Ruang angkasa terbelah saat penyerang muncul. Itu adalah raksasa dari garis Kegelapan.
Tak seorang pun menyangka pria raksasa ini akan melancarkan serangan mendadak ala pembunuh bayaran. Waktunya pun sangat tepat. Orang lain pasti sudah mati tanpa mengerti bagaimana caranya.
“Aku adalah Pelayan Kegelapan Tuo Ya!” teriak raksasa itu. “Kau telah membantai anggota garis keturunan Kegelapanku yang tak terhitung jumlahnya. Hari ini, kau akan mati!”
“Kau terlalu banyak bicara! Cepat bunuh dia! Kalau tidak, begitu aku menyelesaikan urusanku, aku akan membunuh kalian semua sendiri!” geram Kuali Langit Bumi.
Baru sekarang ia menyadari kebenarannya: kehendak Kuali Bumi terikat langsung pada Long Chen. Secuil energi intinya tertidur di dalam jiwa Long Chen.
Kecuali Long Chen meninggal, energi Bumi dari Kuali Langit Bumi akan tetap tidak lengkap, dan Kuali Langit tidak akan pernah sepenuhnya menelan pasangannya.
Saat Kuali Langit Bumi mengetahui hal ini, ia langsung meninggalkan gagasan untuk menjadikan Long Chen sebagai budak benda. Entah mengapa, ia merasa gelisah, seolah-olah sesuatu yang buruk akan terjadi.

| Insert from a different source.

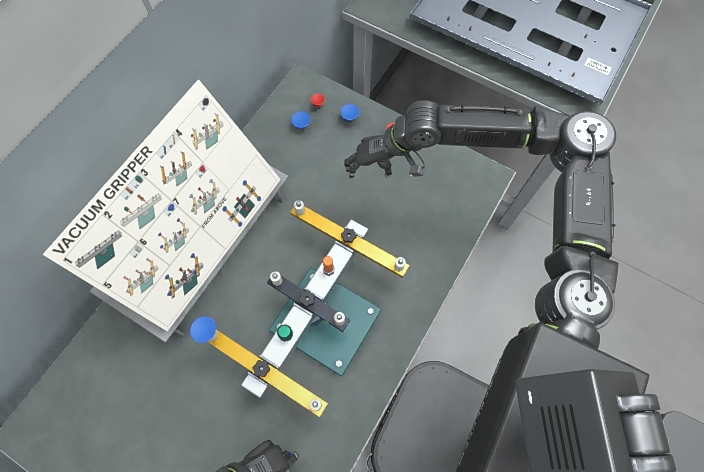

Tanpa sepenuhnya menaklukkan kehendak Kuali Bumi, ia tidak akan mampu menelusuri ingatan Kuali Bumi. Rasa gelisah itulah yang mendorongnya untuk memerintahkan kematian Long Chen.
“Menyerang!”
Hati semua orang bergidik. Jika Kuali Langit Bumi mengamuk, tidak seorang pun akan mampu menghentikannya.
Tian Leizi adalah orang pertama yang bergerak. Tubuhnya berubah menjadi rune petir, dan ruang meledak di hadapan Long Chen saat cakar petir merobek ruang angkasa.

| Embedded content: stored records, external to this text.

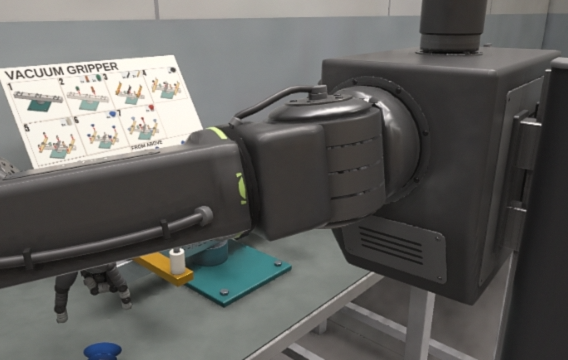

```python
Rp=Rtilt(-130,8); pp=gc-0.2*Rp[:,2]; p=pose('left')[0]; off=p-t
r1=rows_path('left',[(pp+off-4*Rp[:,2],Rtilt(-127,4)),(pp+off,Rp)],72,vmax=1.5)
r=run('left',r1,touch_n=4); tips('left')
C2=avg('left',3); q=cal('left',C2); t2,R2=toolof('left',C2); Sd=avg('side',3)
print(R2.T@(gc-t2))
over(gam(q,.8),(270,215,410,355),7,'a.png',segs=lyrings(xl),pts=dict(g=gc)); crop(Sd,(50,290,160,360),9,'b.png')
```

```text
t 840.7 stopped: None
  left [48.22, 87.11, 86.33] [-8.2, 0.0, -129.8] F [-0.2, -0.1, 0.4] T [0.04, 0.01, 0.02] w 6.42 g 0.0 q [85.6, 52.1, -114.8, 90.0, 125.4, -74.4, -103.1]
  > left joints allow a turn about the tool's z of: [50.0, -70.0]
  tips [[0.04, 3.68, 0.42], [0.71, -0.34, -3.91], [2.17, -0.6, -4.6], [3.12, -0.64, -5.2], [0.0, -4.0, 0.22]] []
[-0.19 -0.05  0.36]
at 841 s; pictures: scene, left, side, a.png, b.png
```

Long Chen menangkis dengan tinjunya. Saat cahaya bintang dan petir bertabrakan dengan dahsyat, baju zirah berbintang Long Chen hancur berkeping-keping.
“ Hmph , jurus tubuh Hegemon Bintang Sembilan itu sampah di hadapan Jubah Perang Petir Surgawi-ku!” ejek Tian Leizi.
Dua artefak suci menyerang secara bersamaan. Sebagai respons, Long Chen mengulurkan kedua telapak tangannya, mendorong mundur Tungku Siang Malam dan Diagram Ilahi Brahma.
Namun, pukulan Qian Jie langsung menyusul.
Long Chen memutar tubuhnya, mengarahkan pukulan Qian Jie dengan telapak tangannya agar mengenai tongkat Tuo Ya sebagai gantinya.
Bunyi dentingan logam yang menusuk telinga terdengar. Baik Qian Jie maupun Tuo Ya mendengus dan terhuyung mundur.
Lima monster menyerang Long Chen dengan brutal, meninggalkan bayangan di seluruh langit. Mereka sangat cepat dan kuat, namun tak satu pun dari mereka mampu mengalahkan Long Chen.
Long Chen lolos dari kepungan mereka seperti air yang mengalir melalui jari-jari yang terbuka. Dia selalu selangkah dari kematian namun tidak pernah tertangkap.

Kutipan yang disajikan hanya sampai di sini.